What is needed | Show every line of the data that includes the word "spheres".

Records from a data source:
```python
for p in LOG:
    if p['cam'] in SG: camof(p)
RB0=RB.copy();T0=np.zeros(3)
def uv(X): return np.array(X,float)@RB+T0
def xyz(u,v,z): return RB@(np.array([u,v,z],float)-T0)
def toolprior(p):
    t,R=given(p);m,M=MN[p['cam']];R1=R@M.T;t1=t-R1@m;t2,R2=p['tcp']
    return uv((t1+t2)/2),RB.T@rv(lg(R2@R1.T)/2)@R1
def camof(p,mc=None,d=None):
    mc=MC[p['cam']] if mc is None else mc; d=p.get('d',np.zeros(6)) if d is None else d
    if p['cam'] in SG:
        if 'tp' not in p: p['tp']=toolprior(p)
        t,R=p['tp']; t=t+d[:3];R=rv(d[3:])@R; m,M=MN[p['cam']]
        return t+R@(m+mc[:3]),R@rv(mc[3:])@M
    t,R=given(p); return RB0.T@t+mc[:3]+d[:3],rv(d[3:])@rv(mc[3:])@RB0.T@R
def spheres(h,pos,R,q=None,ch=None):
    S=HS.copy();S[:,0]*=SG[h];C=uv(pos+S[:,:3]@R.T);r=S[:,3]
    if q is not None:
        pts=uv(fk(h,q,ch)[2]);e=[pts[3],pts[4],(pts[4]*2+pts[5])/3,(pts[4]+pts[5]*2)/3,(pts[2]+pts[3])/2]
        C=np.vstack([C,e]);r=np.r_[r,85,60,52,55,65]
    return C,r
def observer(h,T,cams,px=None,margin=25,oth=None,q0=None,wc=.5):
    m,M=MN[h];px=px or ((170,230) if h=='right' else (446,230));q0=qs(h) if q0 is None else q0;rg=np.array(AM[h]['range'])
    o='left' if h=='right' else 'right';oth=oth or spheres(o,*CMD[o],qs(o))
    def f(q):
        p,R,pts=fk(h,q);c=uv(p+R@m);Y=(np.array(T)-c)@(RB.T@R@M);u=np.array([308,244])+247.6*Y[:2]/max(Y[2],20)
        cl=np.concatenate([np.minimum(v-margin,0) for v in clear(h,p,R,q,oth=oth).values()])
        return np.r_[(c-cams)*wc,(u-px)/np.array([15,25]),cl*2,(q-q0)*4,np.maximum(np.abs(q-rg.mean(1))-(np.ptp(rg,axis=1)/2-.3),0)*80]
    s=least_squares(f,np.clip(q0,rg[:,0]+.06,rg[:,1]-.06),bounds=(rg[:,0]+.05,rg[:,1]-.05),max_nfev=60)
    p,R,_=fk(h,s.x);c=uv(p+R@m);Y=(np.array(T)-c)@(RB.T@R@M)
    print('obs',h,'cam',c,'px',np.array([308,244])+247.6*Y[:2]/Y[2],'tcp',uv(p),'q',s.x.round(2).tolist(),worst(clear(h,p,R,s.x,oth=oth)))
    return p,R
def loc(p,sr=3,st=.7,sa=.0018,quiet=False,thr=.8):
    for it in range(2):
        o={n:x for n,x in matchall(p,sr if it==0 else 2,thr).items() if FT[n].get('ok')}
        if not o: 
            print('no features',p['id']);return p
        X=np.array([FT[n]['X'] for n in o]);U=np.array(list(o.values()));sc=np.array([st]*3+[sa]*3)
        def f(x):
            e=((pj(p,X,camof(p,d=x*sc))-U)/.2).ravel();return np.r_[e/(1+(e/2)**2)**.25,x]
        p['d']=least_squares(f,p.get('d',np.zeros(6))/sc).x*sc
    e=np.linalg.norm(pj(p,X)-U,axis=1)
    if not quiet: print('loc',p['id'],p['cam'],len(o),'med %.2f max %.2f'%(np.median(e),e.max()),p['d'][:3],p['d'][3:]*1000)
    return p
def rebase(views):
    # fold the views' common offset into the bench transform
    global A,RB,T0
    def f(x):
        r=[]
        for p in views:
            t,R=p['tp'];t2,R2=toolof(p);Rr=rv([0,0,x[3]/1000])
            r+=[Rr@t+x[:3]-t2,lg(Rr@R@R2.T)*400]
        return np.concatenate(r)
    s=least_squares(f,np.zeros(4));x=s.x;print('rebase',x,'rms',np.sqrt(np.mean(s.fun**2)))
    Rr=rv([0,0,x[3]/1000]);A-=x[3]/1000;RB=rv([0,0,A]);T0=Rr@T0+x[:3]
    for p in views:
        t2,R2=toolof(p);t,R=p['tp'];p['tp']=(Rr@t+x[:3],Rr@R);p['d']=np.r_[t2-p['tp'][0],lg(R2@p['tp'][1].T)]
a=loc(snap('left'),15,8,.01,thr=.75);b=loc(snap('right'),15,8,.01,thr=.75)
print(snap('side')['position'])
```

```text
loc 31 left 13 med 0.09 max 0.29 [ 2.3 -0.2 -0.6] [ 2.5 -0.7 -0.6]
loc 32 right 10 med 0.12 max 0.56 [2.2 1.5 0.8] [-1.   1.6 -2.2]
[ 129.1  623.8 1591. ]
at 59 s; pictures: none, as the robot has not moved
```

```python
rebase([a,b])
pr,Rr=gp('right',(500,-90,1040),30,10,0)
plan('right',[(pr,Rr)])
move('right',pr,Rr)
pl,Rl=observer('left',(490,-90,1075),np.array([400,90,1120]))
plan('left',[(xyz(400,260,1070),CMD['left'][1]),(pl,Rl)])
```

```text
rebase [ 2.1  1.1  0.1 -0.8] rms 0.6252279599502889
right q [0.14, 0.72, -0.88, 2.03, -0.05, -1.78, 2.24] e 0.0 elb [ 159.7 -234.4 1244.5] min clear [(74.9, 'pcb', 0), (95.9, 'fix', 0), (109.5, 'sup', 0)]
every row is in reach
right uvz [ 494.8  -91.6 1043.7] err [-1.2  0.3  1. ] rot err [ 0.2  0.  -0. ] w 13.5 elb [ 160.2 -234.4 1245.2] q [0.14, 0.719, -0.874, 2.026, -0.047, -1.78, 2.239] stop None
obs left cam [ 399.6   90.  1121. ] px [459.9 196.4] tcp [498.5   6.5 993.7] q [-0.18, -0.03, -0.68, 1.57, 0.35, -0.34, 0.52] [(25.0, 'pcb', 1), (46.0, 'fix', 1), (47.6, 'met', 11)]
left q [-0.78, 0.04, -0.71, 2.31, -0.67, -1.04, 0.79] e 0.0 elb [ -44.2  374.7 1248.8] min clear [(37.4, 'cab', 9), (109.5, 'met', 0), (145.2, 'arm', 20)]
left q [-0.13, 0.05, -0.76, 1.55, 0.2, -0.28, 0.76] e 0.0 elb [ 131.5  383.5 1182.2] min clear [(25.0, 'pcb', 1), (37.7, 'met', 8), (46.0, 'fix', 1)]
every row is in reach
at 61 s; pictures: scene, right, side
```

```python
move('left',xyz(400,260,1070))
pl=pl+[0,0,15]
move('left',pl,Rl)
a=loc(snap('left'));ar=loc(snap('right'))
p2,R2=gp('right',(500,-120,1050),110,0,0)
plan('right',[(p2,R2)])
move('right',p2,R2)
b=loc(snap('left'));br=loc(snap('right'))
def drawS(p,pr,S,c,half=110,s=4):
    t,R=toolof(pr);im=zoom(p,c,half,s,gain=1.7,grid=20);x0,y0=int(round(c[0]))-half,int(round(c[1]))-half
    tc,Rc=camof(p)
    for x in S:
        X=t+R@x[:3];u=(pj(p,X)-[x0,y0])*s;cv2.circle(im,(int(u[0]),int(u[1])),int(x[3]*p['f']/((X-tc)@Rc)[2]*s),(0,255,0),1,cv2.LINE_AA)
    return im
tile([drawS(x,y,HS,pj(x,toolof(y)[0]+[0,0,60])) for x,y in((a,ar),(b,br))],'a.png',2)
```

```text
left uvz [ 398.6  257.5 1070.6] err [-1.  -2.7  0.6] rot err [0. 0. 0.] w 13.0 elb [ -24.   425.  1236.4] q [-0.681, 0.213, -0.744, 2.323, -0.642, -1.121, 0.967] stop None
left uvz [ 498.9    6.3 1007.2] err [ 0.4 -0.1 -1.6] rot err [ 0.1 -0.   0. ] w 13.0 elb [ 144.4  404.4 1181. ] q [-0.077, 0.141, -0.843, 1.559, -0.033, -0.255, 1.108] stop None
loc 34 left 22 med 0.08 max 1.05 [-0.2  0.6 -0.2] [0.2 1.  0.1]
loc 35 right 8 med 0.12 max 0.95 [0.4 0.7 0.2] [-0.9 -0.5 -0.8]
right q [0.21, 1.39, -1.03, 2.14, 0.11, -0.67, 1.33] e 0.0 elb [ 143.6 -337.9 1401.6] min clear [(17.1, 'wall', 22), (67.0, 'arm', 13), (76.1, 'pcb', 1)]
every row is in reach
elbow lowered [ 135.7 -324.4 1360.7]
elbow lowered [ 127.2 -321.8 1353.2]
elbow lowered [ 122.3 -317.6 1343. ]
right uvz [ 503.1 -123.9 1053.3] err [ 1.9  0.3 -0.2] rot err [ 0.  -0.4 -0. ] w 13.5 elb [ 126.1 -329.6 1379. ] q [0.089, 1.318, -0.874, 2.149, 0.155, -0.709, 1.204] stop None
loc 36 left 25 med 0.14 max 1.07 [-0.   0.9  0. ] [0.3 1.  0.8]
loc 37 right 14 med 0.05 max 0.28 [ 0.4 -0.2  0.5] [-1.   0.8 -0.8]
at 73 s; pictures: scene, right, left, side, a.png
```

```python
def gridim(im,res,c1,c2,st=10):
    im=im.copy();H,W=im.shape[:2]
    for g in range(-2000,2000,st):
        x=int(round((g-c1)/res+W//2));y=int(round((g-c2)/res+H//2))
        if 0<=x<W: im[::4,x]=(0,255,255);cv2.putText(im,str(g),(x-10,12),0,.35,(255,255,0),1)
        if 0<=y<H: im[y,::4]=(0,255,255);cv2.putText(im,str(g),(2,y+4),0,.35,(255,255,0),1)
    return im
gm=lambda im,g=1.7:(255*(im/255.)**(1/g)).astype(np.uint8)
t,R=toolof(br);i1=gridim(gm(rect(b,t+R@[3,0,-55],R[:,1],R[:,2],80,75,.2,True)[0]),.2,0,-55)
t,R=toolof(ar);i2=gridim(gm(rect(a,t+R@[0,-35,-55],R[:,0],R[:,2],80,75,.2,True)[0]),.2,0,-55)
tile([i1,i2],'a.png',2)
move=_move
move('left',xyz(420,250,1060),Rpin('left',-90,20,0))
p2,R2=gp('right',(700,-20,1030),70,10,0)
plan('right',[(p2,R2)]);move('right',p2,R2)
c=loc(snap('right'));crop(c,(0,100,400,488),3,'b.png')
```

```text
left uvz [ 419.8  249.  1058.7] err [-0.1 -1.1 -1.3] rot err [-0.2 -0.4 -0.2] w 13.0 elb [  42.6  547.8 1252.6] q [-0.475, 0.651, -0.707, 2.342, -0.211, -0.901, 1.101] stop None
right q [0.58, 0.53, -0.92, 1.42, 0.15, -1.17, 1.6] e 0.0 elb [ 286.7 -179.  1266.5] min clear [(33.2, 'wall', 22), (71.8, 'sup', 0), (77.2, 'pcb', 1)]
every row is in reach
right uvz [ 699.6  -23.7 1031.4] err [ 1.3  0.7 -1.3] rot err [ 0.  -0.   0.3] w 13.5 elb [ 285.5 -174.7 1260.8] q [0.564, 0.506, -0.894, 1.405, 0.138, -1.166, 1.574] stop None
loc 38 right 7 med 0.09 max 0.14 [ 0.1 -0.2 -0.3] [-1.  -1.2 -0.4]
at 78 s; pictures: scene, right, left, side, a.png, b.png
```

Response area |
def spheres(h,pos,R,q=None,ch=None):
    o='left' if h=='right' else 'right';oth=oth or spheres(o,*CMD[o],qs(o))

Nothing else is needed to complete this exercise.